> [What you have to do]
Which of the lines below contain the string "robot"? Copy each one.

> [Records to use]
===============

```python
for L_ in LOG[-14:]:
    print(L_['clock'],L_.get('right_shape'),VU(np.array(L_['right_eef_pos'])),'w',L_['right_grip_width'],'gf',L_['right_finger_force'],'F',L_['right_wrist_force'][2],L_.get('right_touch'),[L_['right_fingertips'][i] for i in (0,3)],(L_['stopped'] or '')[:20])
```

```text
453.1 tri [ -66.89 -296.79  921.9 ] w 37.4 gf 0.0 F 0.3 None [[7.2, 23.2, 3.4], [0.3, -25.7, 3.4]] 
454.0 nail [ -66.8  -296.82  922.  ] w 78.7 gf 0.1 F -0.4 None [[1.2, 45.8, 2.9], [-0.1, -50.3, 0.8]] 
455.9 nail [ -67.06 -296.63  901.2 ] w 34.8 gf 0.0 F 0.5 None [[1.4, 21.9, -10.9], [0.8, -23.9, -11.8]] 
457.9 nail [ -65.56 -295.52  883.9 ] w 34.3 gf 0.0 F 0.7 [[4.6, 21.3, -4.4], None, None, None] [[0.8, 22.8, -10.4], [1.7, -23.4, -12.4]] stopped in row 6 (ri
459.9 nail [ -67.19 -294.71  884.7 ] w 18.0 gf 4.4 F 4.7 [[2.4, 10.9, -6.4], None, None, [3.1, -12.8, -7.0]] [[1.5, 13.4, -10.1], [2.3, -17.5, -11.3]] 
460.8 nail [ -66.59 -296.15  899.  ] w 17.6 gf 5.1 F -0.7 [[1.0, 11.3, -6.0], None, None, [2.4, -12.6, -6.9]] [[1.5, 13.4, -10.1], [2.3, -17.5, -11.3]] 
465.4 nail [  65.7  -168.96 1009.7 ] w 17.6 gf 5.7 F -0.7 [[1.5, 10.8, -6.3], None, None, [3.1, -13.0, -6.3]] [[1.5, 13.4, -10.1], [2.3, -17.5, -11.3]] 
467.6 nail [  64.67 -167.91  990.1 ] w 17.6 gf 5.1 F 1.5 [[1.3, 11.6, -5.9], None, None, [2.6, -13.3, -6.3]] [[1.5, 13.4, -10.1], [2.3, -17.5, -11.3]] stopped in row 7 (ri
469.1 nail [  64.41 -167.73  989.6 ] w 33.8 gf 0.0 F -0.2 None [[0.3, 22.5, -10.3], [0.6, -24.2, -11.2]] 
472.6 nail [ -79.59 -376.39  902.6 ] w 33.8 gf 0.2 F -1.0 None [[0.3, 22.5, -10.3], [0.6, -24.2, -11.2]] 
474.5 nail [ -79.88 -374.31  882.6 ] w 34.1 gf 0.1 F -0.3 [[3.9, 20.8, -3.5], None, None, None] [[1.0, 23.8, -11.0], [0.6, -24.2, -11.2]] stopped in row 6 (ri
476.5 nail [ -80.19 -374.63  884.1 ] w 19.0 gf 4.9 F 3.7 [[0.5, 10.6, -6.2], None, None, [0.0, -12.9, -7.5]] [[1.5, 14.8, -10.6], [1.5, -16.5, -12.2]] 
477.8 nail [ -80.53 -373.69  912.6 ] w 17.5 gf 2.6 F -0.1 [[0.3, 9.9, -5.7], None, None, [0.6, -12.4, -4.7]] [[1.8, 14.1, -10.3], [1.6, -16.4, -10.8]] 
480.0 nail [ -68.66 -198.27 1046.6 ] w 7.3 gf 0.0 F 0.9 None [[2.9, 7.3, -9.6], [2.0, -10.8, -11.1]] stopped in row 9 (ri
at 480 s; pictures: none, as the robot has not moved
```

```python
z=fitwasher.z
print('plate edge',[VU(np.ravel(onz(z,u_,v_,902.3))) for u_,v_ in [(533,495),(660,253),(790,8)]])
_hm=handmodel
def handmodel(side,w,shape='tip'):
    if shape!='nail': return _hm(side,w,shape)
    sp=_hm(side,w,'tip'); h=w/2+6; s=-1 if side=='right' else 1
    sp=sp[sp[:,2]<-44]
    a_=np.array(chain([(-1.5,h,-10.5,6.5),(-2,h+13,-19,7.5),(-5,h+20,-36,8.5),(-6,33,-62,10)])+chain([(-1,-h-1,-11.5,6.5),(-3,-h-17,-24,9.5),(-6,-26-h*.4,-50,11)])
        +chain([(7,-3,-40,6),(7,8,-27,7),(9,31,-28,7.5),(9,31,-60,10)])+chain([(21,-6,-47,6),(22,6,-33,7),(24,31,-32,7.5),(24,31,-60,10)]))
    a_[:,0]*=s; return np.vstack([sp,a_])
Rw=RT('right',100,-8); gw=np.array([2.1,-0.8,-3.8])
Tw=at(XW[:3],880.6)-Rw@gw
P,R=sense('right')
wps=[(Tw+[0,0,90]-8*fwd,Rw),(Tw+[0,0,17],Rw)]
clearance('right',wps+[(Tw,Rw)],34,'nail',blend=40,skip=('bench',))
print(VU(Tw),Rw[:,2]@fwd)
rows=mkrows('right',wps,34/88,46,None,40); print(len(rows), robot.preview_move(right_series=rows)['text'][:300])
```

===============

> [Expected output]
at 480 s; pictures: none, as the robot has not moved
rows=mkrows('right',wps,34/88,46,None,40); print(len(rows), robot.preview_move(right_series=rows)['text'][:300])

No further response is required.